The Galaxy Cross-Correlation Function as a Probe of the Spatial Distribution of Galactic Satellites
Jacqueline Chen (AIfA)

TL;DR
This paper uses galaxy cross-correlation and halo models to analyze the spatial distribution of satellite galaxies, comparing results with previous interloper subtraction methods and testing on SDSS data.
Contribution
It introduces a novel approach combining cross-correlation analysis with HOD models to study satellite distributions, validated on mock catalogs and applied to SDSS data.
Findings
Results are consistent with previous interloper subtraction methods.
Large errors indicate need for bigger data samples.
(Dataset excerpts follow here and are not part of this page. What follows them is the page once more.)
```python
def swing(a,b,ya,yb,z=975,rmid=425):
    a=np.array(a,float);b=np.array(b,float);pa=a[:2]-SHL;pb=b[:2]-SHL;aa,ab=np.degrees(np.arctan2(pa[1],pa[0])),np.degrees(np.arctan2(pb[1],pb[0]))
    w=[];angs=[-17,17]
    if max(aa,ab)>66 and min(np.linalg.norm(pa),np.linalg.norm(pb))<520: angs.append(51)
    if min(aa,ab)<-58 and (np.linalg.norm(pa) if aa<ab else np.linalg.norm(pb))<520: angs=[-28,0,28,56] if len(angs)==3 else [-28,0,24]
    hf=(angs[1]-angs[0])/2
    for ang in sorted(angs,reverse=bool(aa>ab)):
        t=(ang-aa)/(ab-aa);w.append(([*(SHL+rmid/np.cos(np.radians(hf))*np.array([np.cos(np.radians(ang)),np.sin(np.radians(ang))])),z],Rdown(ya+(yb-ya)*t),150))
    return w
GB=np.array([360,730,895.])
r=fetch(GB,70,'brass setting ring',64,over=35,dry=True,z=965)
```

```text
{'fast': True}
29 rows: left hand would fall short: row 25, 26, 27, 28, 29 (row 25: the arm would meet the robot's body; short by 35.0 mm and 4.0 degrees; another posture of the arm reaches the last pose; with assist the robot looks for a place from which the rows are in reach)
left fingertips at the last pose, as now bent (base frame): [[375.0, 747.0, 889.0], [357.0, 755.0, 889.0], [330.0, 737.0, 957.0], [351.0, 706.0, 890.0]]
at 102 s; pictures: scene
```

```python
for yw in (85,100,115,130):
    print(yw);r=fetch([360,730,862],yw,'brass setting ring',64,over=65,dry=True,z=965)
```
Analysis extends to larger scales up to 6.3 Mpc/h.
Abstract
The spatial distribution of satellite galaxies around host galaxies can illuminate the relationship between satellites and dark matter subhalos and aid in developing and testing galaxy formation models. Previous efforts to constrain the distribution attempted to eliminate interlopers from the measured projected number density of satellites and found that the distribution is generally consistent with the expected dark matter halo profile of the parent hosts, with a best-fit power-law slope of ~ -1.7 between projected separations of ~30 kpc/h and 0.5 Mpc/h. Here, I use the projected cross-correlation of bright and faint galaxies to analyze contributions from satellites and interlopers together, using a halo occupation distribution (HOD) analytic model for galaxy clustering. This approach is tested on mock catalogs constructed from simulations. I find that analysis of Sloan Digital Sky…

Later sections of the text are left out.